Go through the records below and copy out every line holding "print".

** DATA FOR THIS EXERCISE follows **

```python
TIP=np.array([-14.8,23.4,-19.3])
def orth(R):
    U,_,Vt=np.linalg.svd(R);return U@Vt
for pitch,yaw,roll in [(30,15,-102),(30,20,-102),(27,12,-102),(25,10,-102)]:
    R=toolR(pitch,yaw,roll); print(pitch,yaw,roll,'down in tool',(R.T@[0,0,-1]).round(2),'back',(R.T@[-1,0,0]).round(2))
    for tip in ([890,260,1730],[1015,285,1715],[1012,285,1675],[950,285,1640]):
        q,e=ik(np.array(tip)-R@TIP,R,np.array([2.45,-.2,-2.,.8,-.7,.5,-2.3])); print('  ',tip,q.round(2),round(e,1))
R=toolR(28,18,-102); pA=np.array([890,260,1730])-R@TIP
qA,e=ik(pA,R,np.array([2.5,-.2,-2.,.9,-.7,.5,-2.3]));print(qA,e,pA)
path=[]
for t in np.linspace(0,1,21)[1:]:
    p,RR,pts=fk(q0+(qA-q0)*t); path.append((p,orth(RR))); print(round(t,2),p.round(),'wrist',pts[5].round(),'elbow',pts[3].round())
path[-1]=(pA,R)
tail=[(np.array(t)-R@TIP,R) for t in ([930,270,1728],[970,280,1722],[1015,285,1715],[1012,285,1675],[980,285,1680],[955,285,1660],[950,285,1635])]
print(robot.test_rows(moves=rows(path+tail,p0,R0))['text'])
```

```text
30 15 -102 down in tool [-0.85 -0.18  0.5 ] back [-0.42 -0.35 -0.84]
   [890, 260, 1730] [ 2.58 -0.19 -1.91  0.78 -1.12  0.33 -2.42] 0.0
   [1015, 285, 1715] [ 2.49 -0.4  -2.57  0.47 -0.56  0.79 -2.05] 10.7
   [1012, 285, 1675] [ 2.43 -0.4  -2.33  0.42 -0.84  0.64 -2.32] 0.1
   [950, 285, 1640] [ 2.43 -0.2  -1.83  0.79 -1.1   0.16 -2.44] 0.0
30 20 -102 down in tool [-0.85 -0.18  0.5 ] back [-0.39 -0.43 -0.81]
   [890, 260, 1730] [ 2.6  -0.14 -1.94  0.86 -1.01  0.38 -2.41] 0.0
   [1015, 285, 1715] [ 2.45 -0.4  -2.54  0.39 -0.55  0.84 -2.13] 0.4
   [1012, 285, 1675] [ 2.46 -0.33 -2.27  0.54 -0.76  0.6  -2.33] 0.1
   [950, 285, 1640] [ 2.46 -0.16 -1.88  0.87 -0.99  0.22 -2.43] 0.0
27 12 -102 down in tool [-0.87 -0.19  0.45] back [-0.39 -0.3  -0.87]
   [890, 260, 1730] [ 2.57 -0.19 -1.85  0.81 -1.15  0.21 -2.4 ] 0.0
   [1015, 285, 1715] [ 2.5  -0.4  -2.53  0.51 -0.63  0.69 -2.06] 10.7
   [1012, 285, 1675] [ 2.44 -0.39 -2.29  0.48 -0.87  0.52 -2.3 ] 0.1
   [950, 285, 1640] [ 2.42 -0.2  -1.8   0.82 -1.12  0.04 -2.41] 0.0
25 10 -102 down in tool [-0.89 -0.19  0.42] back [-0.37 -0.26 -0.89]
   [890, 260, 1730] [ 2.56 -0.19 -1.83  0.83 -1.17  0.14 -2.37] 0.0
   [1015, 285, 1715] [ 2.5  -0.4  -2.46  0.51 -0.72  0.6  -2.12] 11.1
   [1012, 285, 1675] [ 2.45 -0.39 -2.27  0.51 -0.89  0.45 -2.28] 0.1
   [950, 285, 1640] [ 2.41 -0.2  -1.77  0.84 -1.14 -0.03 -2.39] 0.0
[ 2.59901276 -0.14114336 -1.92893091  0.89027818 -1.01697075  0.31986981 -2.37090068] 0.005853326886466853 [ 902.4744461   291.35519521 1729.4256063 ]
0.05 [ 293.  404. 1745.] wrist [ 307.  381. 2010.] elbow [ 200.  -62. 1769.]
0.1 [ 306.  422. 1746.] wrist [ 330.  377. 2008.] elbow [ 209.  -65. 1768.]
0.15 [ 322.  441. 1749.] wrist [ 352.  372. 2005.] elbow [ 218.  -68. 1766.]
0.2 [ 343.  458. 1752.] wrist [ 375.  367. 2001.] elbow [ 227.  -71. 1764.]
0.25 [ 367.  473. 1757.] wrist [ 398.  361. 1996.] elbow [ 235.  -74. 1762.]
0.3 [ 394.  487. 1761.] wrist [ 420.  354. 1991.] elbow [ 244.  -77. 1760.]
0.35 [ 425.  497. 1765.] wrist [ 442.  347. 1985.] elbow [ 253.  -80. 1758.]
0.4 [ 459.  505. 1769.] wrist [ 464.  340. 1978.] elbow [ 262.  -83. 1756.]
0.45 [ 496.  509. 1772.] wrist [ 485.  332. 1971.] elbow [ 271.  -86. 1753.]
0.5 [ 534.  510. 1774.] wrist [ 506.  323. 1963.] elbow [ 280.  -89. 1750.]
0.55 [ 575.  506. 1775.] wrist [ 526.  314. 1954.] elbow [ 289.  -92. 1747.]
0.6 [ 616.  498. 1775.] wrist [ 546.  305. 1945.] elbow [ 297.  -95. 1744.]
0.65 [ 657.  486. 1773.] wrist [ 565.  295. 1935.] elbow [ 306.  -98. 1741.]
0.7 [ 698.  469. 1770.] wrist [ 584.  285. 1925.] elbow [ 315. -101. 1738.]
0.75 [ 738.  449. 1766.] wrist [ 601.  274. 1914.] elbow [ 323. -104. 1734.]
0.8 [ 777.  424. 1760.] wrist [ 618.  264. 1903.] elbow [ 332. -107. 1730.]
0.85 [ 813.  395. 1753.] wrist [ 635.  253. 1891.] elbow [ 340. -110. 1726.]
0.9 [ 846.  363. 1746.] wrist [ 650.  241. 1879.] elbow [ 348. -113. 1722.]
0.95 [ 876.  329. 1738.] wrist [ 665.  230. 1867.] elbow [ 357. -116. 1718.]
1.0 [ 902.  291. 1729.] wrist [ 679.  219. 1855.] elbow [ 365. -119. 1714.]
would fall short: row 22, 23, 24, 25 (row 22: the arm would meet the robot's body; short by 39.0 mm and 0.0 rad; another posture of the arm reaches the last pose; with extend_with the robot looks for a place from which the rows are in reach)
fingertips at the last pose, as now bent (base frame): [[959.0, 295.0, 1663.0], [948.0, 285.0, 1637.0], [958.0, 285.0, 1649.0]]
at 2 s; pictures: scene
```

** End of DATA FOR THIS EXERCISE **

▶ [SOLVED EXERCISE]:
    R=toolR(pitch,yaw,roll); print(pitch,yaw,roll,'down in tool',(R.T@[0,0,-1]).round(2),'back',(R.T@[-1,0,0]).round(2))
        q,e=ik(np.array(tip)-R@TIP,R,np.array([2.45,-.2,-2.,.8,-.7,.5,-2.3])); print('  ',tip,q.round(2),round(e,1))
qA,e=ik(pA,R,np.array([2.5,-.2,-2.,.9,-.7,.5,-2.3]));print(qA,e,pA)
    p,RR,pts=fk(q0+(qA-q0)*t); path.append((p,orth(RR))); print(round(t,2),p.round(),'wrist',pts[5].round(),'elbow',pts[3].round())
print(robot.test_rows(moves=rows(path+tail,p0,R0))['text'])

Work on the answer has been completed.